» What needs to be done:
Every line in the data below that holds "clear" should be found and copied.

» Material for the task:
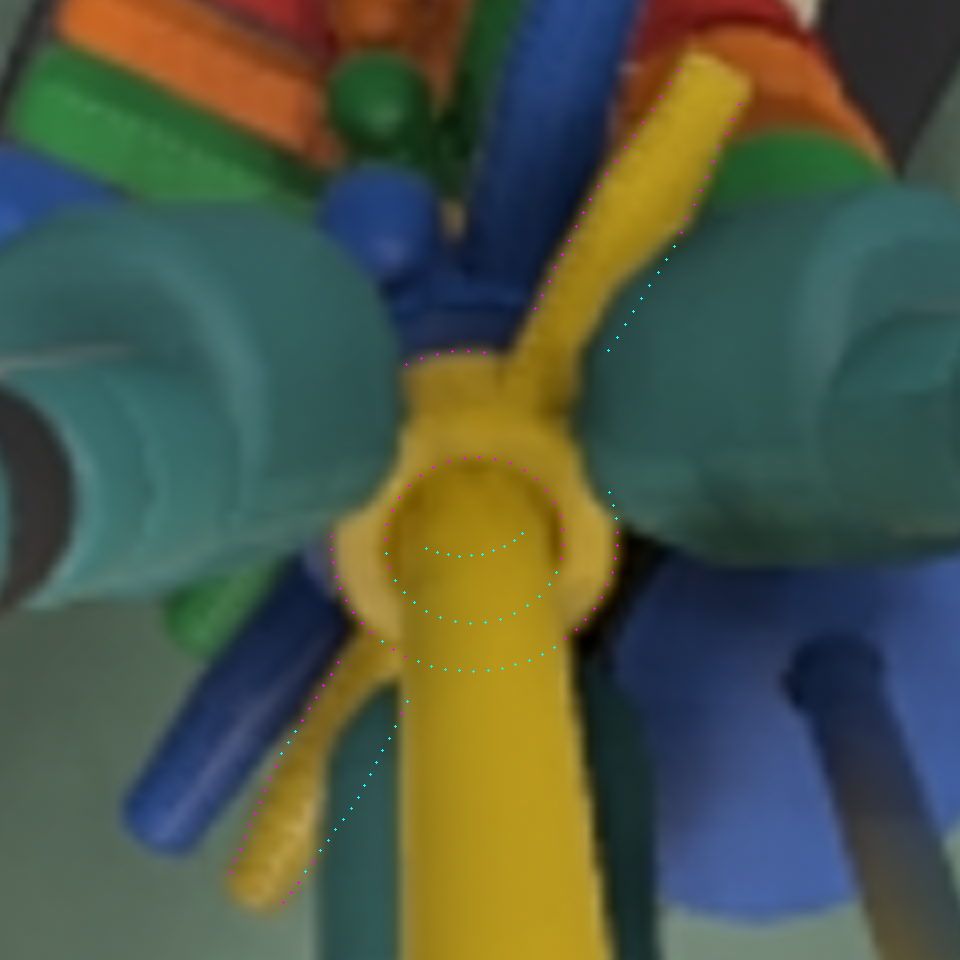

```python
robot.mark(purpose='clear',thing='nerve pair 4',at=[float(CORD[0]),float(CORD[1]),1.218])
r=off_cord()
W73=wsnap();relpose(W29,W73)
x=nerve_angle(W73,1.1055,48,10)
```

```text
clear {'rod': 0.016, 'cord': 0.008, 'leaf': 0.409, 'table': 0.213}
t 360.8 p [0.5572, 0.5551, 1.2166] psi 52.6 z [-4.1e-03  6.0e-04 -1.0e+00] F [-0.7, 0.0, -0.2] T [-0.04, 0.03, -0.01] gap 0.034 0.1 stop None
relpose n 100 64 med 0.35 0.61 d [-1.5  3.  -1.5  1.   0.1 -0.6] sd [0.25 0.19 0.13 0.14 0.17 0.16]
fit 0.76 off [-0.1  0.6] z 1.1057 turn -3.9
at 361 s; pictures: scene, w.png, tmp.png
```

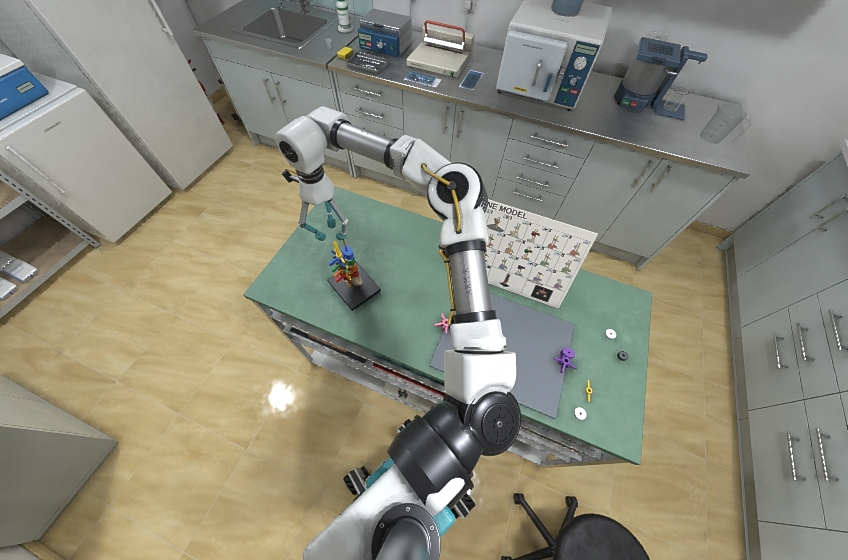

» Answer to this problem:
robot.mark(purpose='clear',thing='nerve pair 4',at=[float(CORD[0]),float(CORD[1]),1.218])
clear {'rod': 0.016, 'cord': 0.008, 'leaf': 0.409, 'table': 0.213}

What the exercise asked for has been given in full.